Rebasing the code and changing Development environments
Unfortunately, that was the tip of the iceberg in changes. I mentioned this was a startup vendor. They had two very large customers that were testing the code when I started. They realized they had a scaling problem, early on. They also realized they had some development inefficiencies. When you get a RedHat, SUSE or Ubuntu distribution, there is a lot of software in the package, like getting the z/OS operating system, MacOS or Windows. As such, the kernel of the large distribution Linux systems can start at 250MB and easily be over 750 MB’s. When you add 100’s of virtualized containers, each having that size as the basic footprint, the overall system runs out of memory pretty quickly. However, if the kernel can start at 18MB and run about 50MB, then greater scale is possible. As development of this application began, the Alpine Linux distribution began and it met the small size requirement. The vendor began to rebase all of their test code and as much of the open source code as they could on Alpine to take advantage of this reduced memory benefit. That was and is an excellent business decision on their part.
Maven is a fairly complex environment for building docker containers. It works. Both the vendor and I proved that it could work. However, in addition to open source code, there are now open docker containers that can be leveraged, as is, to be included in place of an open source binary. However, in order to do that with Maven, the Docker definition files of these open containers must be cut and paste and then modified as part of the Maven script syntax. And each time the container definition changes in the open source world, the Maven scripts need to be hand modified.

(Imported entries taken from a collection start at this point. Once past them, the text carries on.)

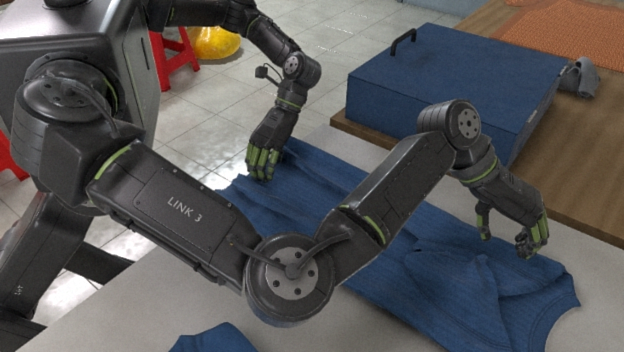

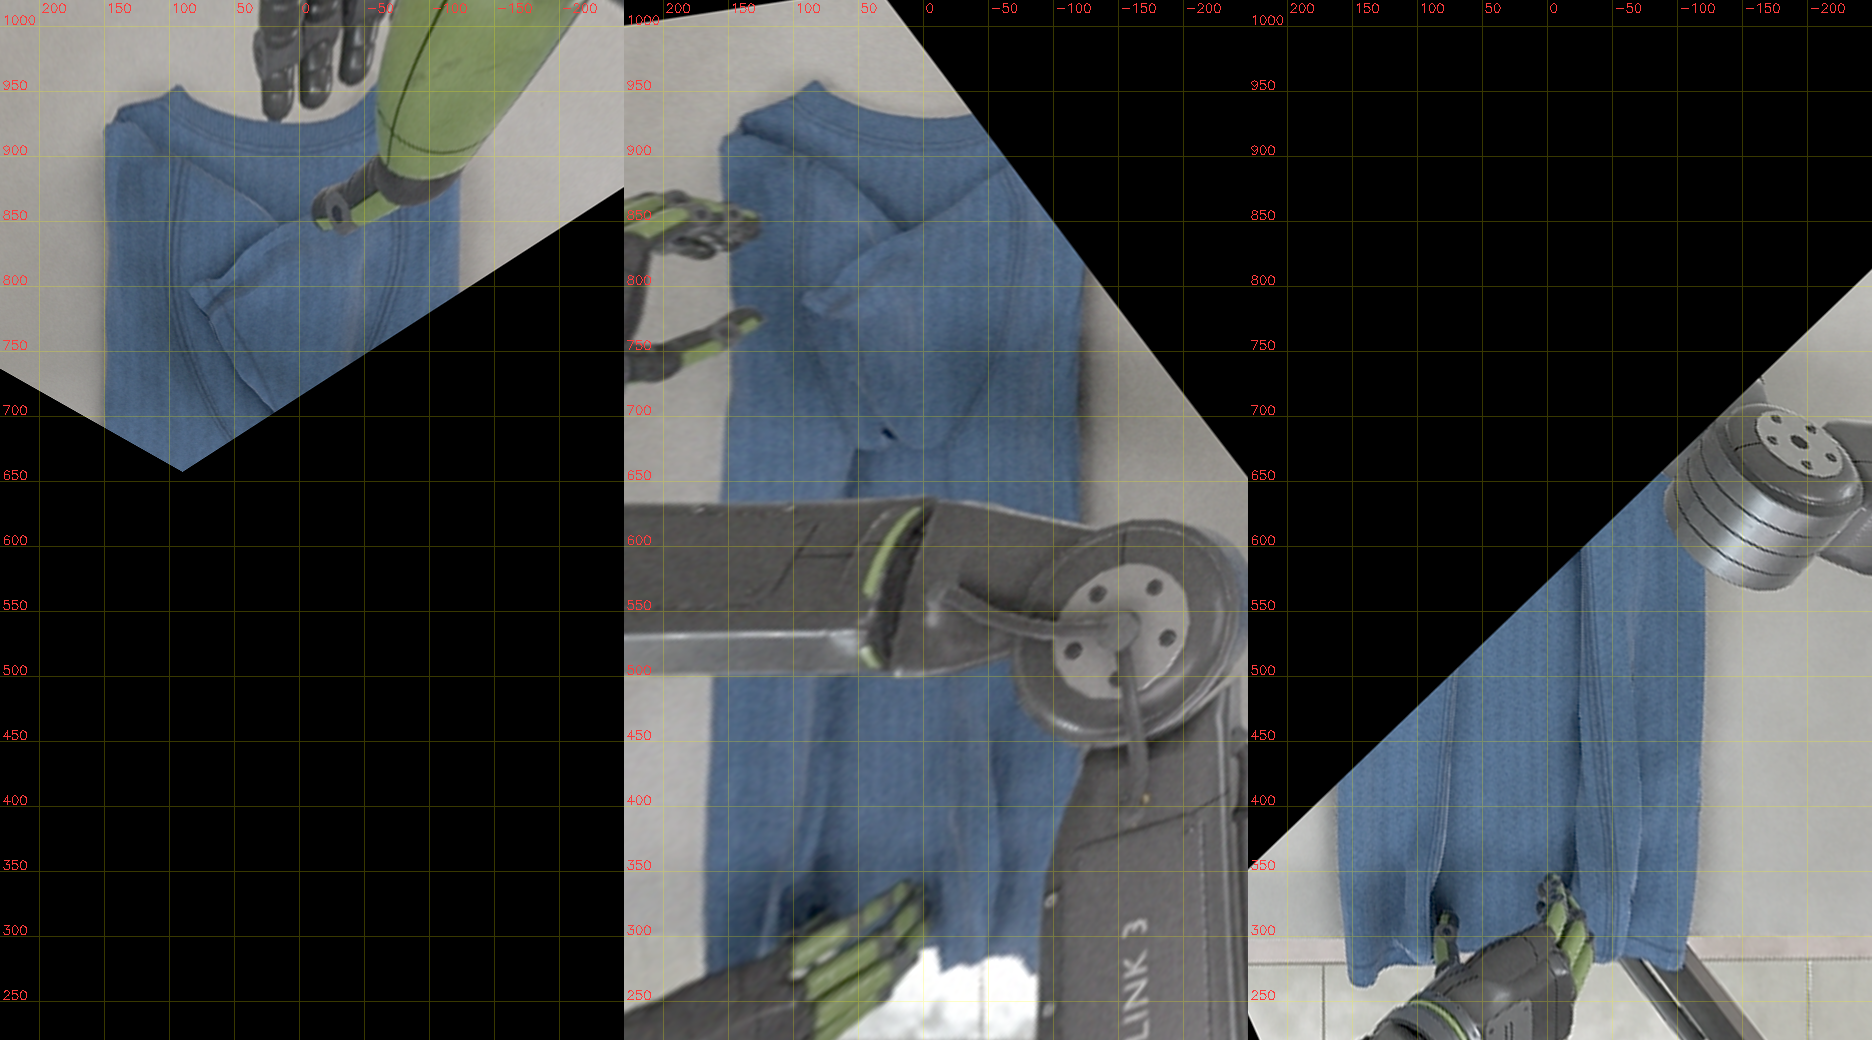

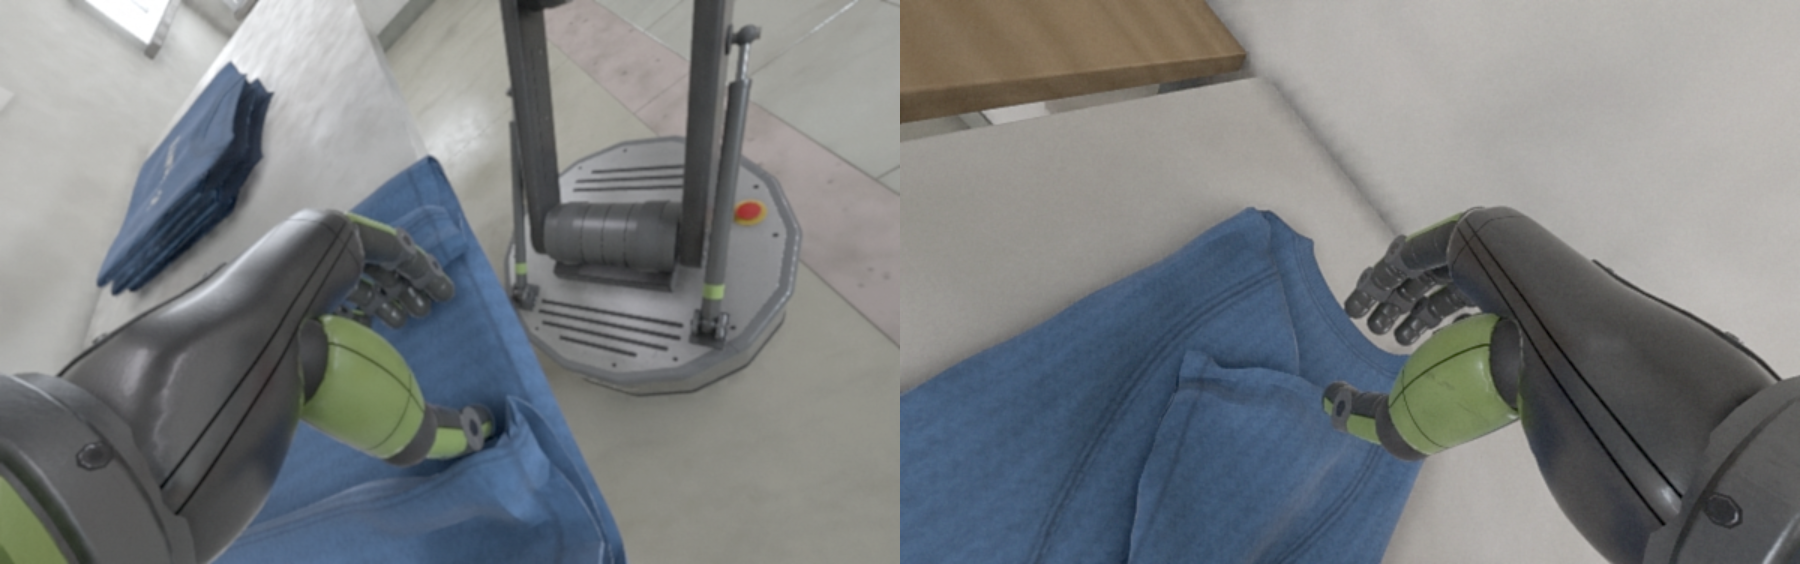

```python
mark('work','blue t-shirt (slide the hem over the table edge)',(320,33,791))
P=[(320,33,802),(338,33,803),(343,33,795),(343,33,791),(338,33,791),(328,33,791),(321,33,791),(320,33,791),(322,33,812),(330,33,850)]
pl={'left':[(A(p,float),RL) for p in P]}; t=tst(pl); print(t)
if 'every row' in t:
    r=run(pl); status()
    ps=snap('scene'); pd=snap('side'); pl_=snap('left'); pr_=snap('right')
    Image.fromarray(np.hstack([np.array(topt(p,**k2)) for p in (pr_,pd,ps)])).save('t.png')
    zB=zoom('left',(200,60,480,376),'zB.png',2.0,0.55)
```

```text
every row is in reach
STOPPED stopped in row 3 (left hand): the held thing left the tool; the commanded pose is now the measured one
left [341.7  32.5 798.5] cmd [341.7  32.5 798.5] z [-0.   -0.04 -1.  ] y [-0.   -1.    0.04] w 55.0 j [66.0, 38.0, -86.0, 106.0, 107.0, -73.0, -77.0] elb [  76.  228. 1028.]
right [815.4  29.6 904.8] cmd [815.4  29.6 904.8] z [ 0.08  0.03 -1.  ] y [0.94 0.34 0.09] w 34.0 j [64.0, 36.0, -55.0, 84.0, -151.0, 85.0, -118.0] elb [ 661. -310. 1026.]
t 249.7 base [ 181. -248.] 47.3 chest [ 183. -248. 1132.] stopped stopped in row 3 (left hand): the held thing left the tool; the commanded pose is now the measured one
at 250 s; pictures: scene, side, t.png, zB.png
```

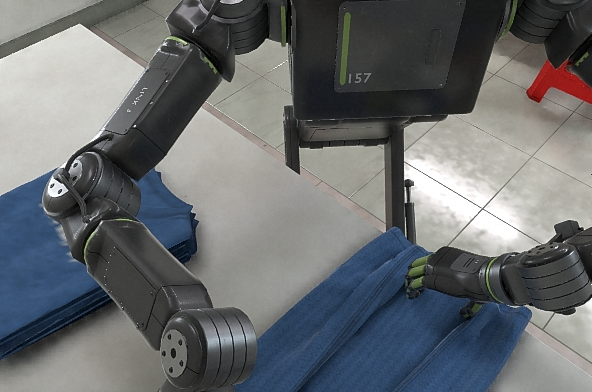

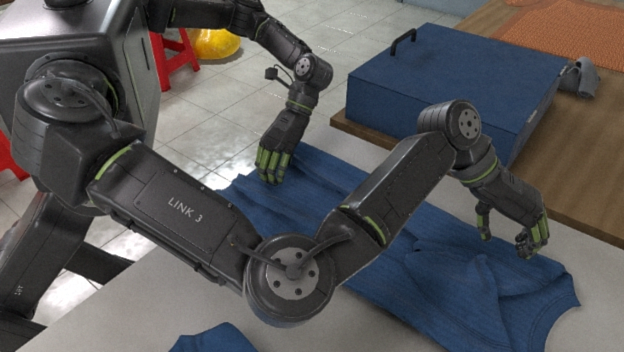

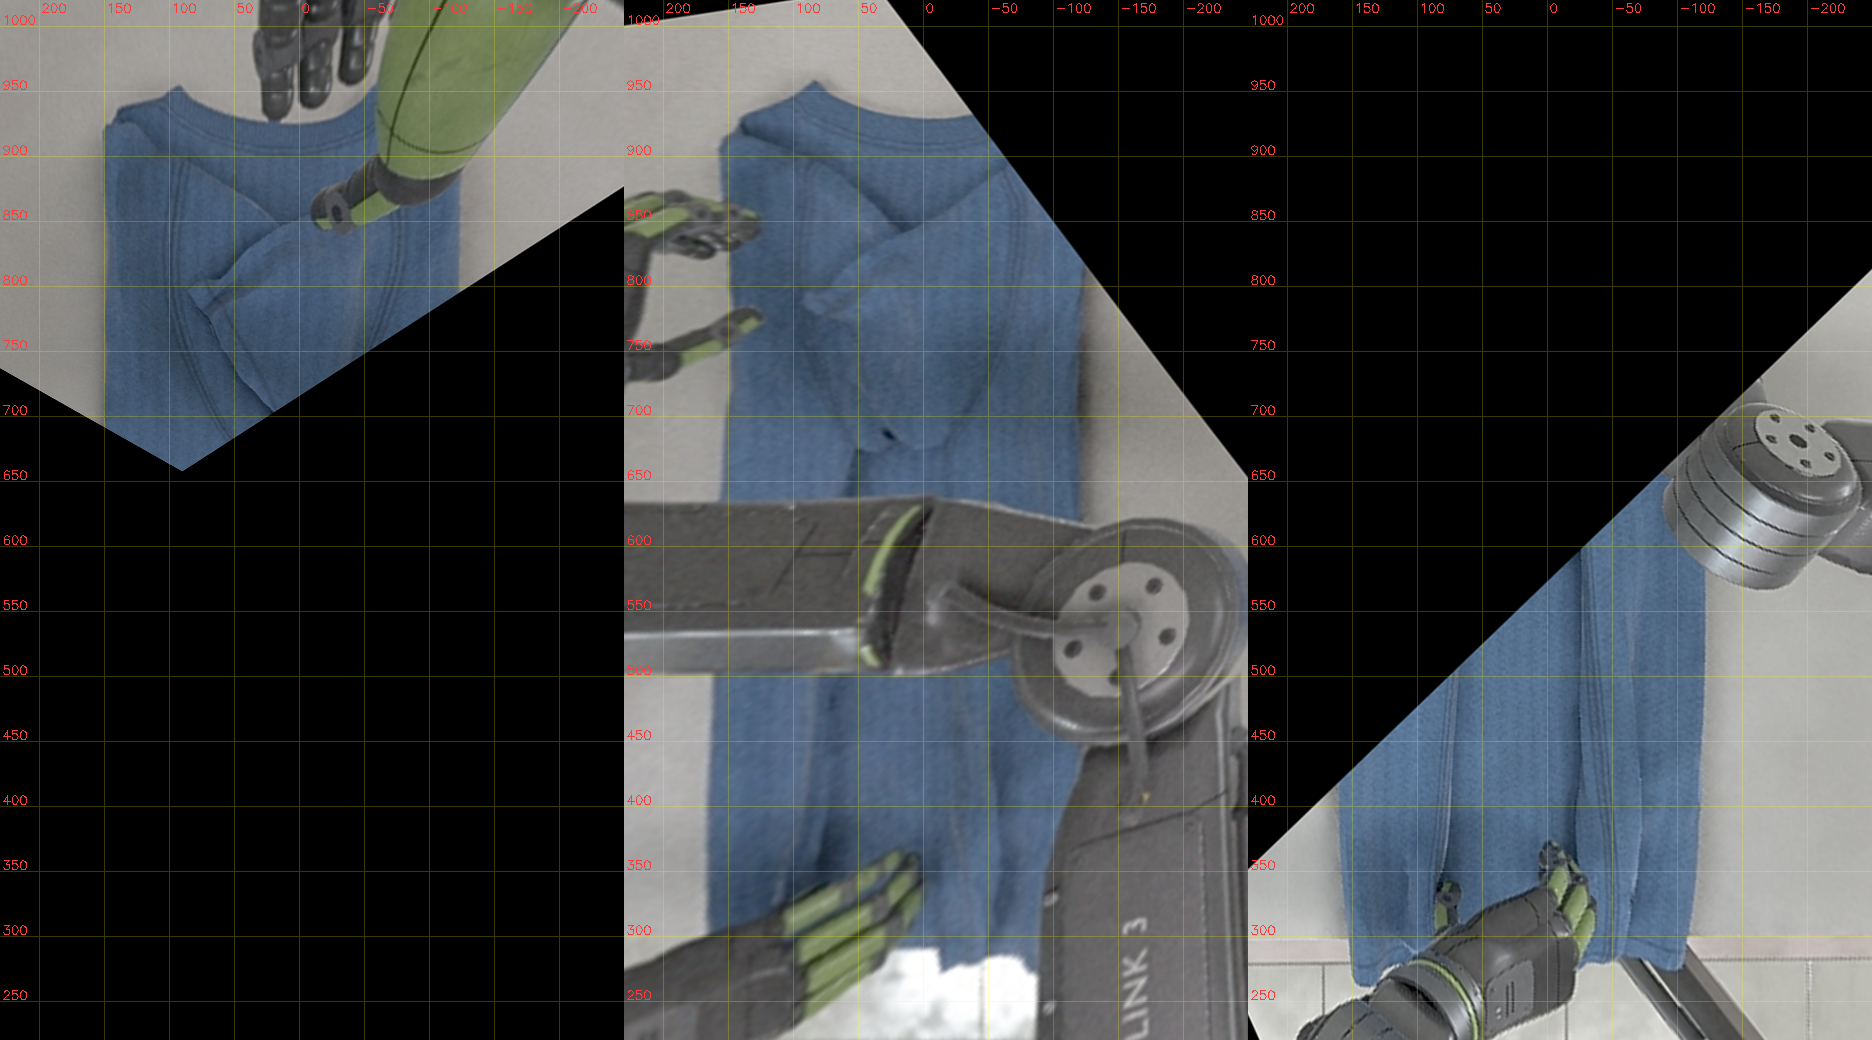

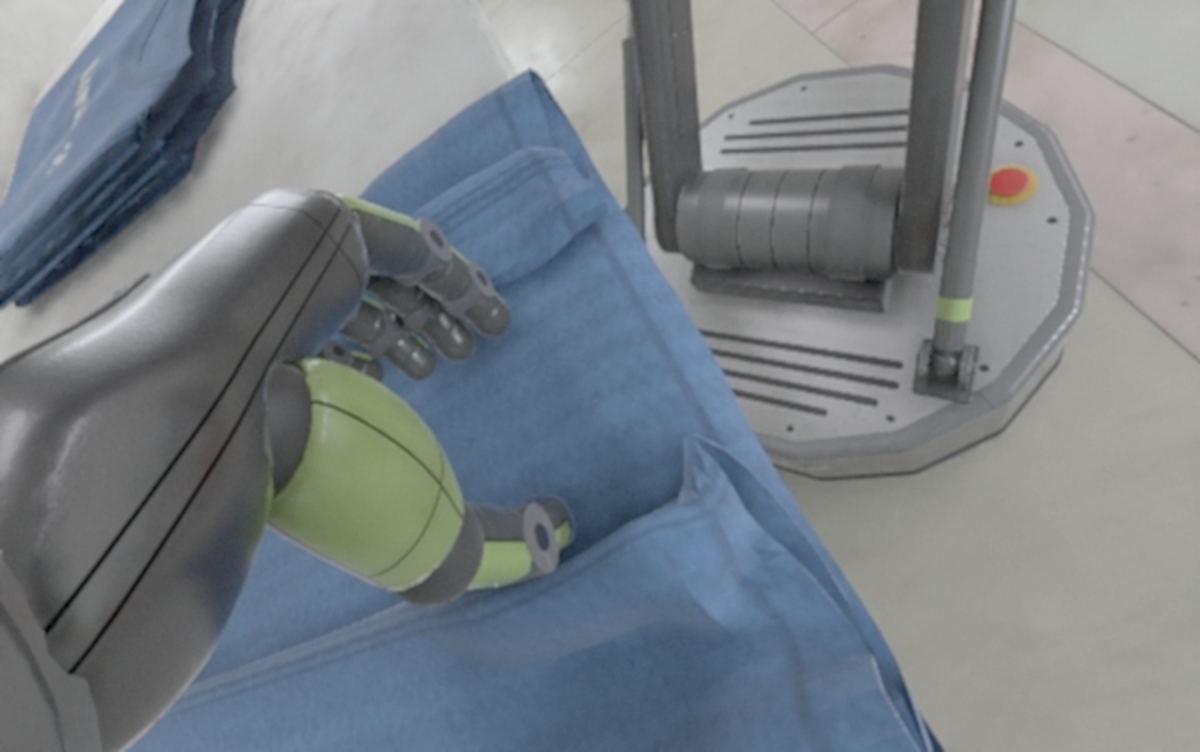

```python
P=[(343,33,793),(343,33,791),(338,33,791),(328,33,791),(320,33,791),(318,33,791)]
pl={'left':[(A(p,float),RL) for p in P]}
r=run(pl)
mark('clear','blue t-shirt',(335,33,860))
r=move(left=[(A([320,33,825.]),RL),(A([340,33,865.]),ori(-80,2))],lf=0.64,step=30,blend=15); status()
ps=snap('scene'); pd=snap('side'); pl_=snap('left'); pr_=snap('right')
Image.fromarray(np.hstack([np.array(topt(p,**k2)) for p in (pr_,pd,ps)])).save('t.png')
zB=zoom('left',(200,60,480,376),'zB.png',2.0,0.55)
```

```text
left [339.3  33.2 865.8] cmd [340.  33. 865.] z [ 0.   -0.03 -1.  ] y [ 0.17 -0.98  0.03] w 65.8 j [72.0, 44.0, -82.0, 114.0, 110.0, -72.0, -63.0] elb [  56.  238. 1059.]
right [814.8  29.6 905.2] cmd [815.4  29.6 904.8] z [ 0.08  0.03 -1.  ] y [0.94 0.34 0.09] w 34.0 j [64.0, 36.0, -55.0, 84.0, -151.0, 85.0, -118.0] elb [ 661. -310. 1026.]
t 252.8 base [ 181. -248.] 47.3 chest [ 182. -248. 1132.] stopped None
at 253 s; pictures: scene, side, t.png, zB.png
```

So the vendor dropped Maven as the base for their container build environment and switched to using Docker build definitions directly. Again, I applaud the vendor for doing this. It simplified the development environment, it gave them access to additional open source code repositories and made everything easier to manage.
The unintended consequences of the vendor’s change from Maven to pure Docker and Centos/RedHat to Alpine was I had to start all over on the port. I’m going to save the details of that for the Good and Bad statements as they are directly applicable to System z.
As far as Linux for x86 cloud environments, this vendor has a world-class development environment, working to create the most reliable, secure and efficient application possible. Ultimately, those attributes must apply to System z deployment as well. I’ll be covering that status in the other blog entires.